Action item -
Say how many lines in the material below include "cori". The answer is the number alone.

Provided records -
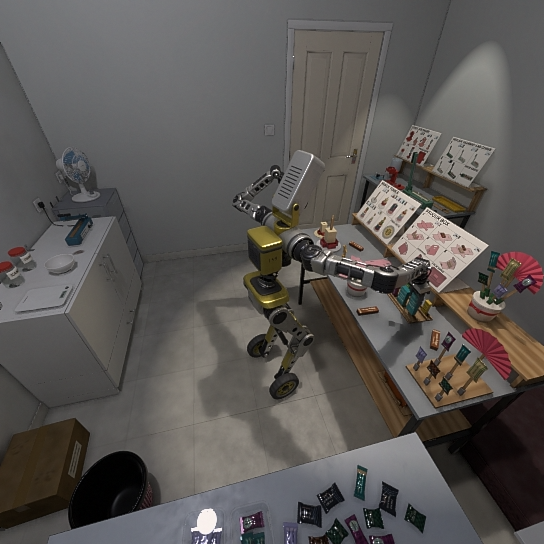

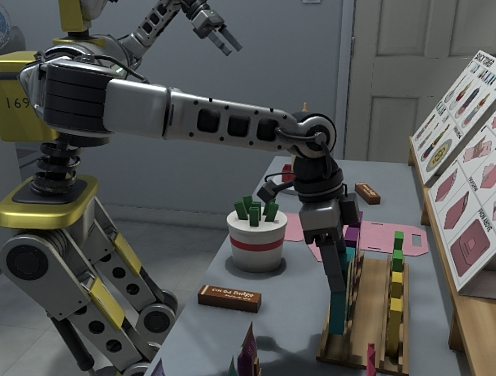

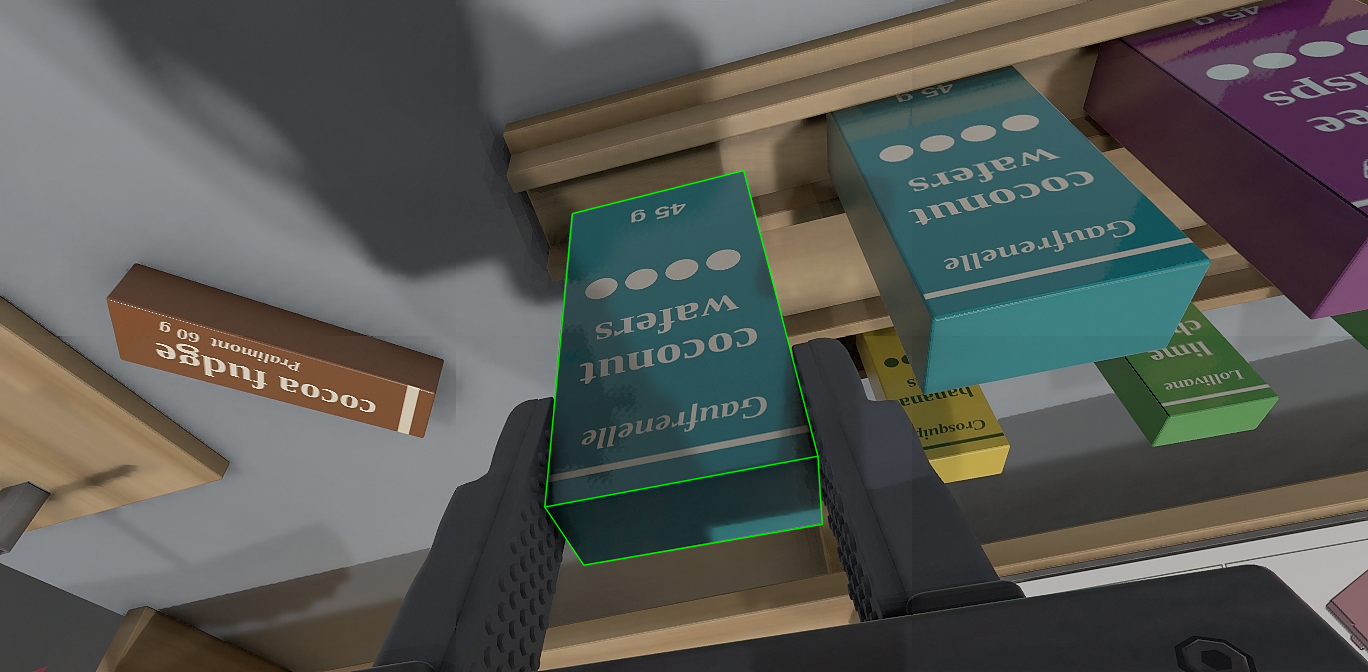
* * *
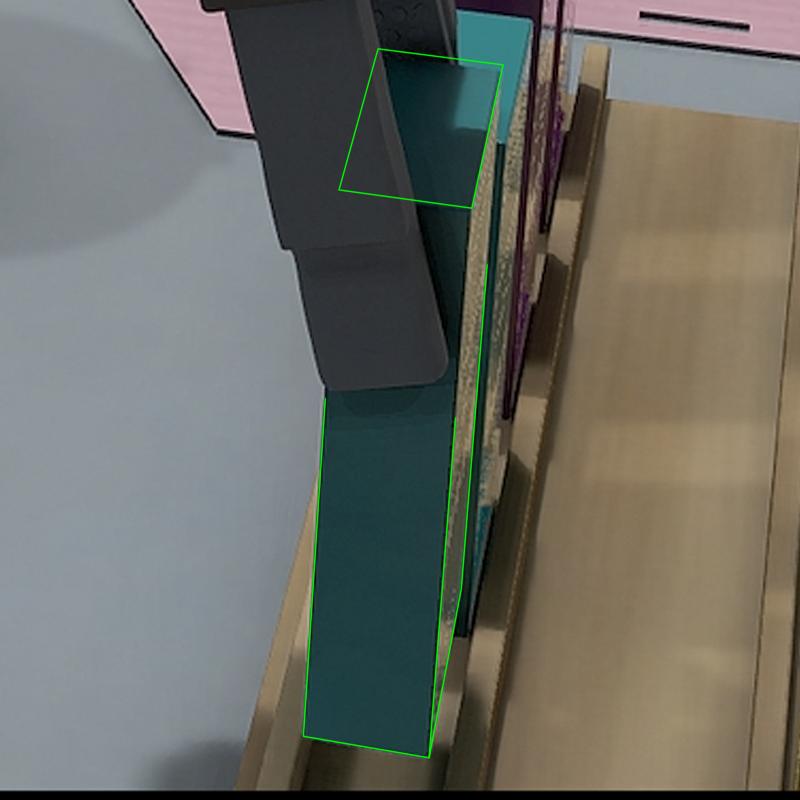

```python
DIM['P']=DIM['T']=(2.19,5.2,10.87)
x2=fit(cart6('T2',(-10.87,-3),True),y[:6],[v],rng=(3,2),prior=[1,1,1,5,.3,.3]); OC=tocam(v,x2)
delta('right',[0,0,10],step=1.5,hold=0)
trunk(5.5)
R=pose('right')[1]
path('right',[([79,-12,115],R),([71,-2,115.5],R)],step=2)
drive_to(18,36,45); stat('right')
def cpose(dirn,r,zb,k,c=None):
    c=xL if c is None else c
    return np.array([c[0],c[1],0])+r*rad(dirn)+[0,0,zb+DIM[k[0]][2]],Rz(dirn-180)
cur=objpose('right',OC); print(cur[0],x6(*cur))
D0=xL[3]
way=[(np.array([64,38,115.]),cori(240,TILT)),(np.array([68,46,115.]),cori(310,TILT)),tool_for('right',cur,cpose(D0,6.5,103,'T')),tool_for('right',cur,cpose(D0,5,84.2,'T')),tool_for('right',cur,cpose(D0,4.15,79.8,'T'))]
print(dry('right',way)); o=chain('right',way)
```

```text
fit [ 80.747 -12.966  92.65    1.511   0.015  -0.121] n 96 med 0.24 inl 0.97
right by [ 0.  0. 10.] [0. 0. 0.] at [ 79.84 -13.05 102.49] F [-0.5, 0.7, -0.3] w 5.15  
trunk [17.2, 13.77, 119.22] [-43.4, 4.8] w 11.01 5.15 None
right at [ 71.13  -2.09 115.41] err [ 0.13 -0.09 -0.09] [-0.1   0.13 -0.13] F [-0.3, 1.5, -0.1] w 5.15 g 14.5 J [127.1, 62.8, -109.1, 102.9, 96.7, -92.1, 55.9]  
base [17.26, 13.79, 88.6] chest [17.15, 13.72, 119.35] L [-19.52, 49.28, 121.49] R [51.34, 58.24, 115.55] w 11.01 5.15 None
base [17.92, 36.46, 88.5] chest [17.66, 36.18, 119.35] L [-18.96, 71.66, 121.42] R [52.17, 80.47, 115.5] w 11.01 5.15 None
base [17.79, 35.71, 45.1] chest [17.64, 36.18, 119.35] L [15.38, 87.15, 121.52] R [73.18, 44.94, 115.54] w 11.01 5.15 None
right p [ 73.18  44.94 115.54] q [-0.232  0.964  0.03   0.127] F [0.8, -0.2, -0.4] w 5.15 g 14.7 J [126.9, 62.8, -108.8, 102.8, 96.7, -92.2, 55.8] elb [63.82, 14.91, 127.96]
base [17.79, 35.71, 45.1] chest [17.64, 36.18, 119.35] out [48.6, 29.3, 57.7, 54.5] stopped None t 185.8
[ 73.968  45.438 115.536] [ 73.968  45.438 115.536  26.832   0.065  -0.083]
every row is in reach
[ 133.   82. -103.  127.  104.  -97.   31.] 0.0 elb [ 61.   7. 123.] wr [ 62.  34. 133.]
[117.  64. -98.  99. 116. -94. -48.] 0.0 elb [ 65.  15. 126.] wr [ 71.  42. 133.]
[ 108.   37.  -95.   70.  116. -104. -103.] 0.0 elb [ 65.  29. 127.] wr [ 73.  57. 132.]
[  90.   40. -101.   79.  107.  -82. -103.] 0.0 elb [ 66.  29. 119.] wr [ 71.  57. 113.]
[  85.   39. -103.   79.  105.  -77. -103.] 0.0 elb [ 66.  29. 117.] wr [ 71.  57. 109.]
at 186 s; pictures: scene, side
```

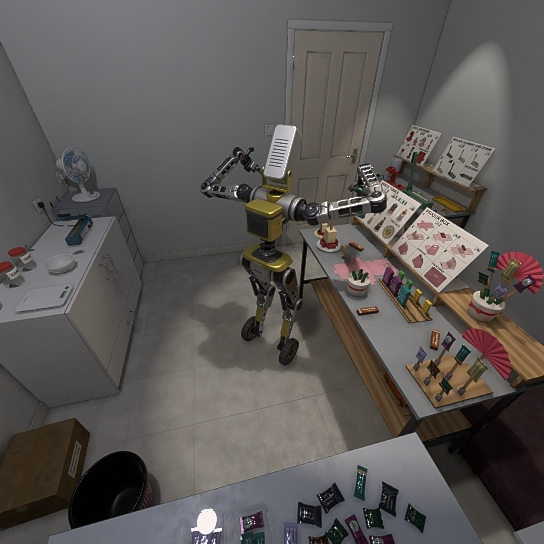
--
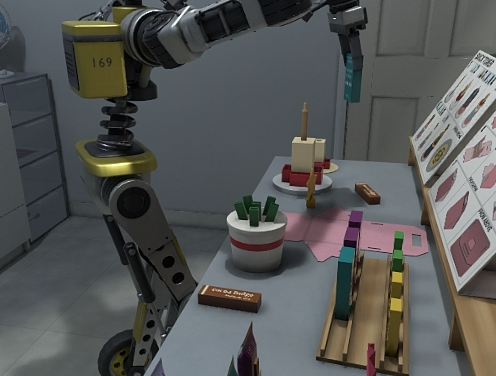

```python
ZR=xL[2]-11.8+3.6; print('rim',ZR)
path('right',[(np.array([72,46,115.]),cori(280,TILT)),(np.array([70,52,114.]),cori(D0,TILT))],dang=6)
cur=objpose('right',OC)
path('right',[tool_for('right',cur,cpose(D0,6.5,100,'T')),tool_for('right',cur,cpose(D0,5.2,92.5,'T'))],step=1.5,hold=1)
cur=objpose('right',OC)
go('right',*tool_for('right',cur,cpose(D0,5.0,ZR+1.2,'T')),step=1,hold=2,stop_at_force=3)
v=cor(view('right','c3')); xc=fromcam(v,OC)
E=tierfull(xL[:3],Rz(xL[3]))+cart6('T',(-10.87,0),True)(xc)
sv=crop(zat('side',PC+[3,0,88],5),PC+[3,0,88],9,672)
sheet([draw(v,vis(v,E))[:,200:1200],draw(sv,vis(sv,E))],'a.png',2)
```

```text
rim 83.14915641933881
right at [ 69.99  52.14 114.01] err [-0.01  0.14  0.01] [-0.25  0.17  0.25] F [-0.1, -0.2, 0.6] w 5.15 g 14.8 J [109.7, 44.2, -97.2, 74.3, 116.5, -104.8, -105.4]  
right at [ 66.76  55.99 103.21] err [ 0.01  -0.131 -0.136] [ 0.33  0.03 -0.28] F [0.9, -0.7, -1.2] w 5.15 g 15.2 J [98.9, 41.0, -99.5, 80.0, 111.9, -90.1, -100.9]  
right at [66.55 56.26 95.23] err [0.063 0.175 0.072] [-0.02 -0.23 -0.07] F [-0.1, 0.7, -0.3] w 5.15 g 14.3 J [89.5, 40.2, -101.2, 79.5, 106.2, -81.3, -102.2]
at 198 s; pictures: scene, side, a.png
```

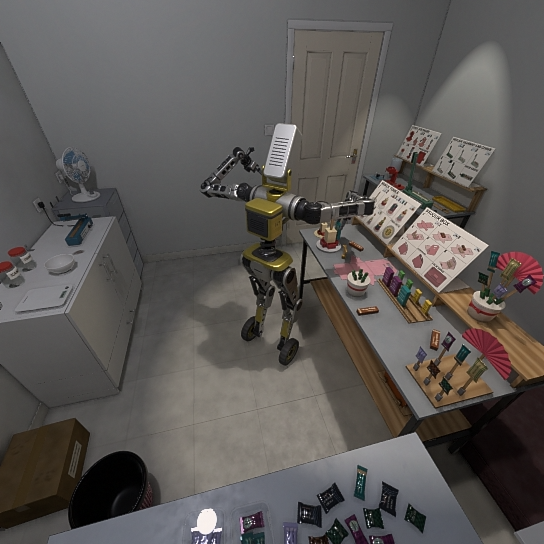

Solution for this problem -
2